Generally, “the risk of inconsistent verdicts resulting from separate trials, and the favorable position that later tried defendants obtain from familiarity with the prosecution’s strategy is obviated through multidefendant trials.” United States v. Cardascia, 951 F.2d 474, 483 (2d Cir.1991) (citing Richardson v. Marsh, 481 U.S. 200, 209-210, 107 S.Ct. 1702, 1708-09, 95 L.Ed.2d 176 (1987)). In fact, the strong policy favoring joint trials acknowledges “the inevitable tolerance of some slight prejudice to codefendants, which is deemed outweighed by the judicial economies resulting from the avoidance of duplicative trials.” Id. It is to be noted that separate trials are not justified merely because some evidence offered will not be admissible against, or relevant to, another co-defendant, or because the defendants’ roles in a conspiracy vary. Persico, 621 F.Supp. at 853 (citations omitted). An appropriate limiting instruction to the jury ordinarily suffices to protect the defendant as to whom the evidence is not being offered. United States v. Carson, 702 F.2d 351, 367 (2d Cir.), cert. denied, 462 U.S. 1108, 103 S.Ct. 2456, 2457, 77 L.Ed.2d 1335 (1983).

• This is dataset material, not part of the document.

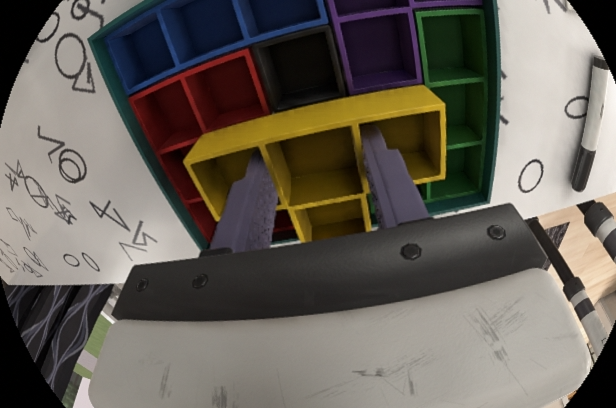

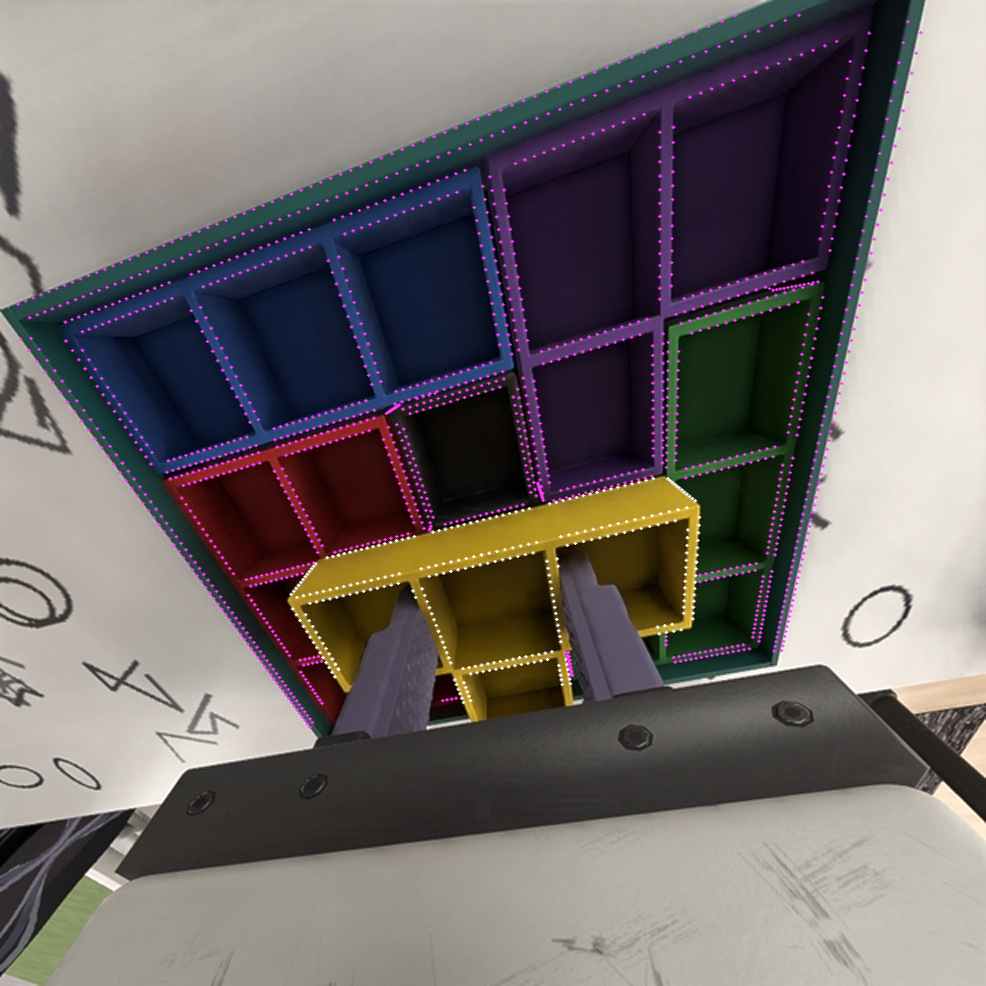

Turning to address defendants’ arguments in favor of severances herein, the Court finds that neither Lopez nor Figueroa have met the requisite burden. Lopez’ claim that evidence of the narcotics dealings would not be relevant, or admissible, *110at a separate trial on the one obstruction count is unpersuasive. As the government points out, the jury in such a proceeding would have to receive evidence about the heroin transaction in order to understand why any defendant was looking for the supplier. Furthermore, the Court can instruct the jury to consider the guilt of each defendant, and each count of the superseding indictment, individually. See e.g., Persico, 621 F.Supp. at 853. In sum, Lopez’ arguments in support of his motion for severance are without merit. Figueroa’s argument that the potential spillover prejudice to him is heightened by the violent nature of the witness tampering count is similarly unavailing. Although the Second Circuit has recognized that “[rjelief by severance may be more appropriate when the unrelated evidence reflects activities of a violent nature,” Cardascia, 951 F.2d at 483, it does not appear that any violence actually took place in the instant case. In light of that fact, the Court is convinced that a proper limiting instruction that the jury should not consider the evidence relating to witness tampering in determining Figueroa’s guilt or innocence on the heroin charges will sufficiently protect against prejudicial spillover. Accordingly, the motions to sever are denied.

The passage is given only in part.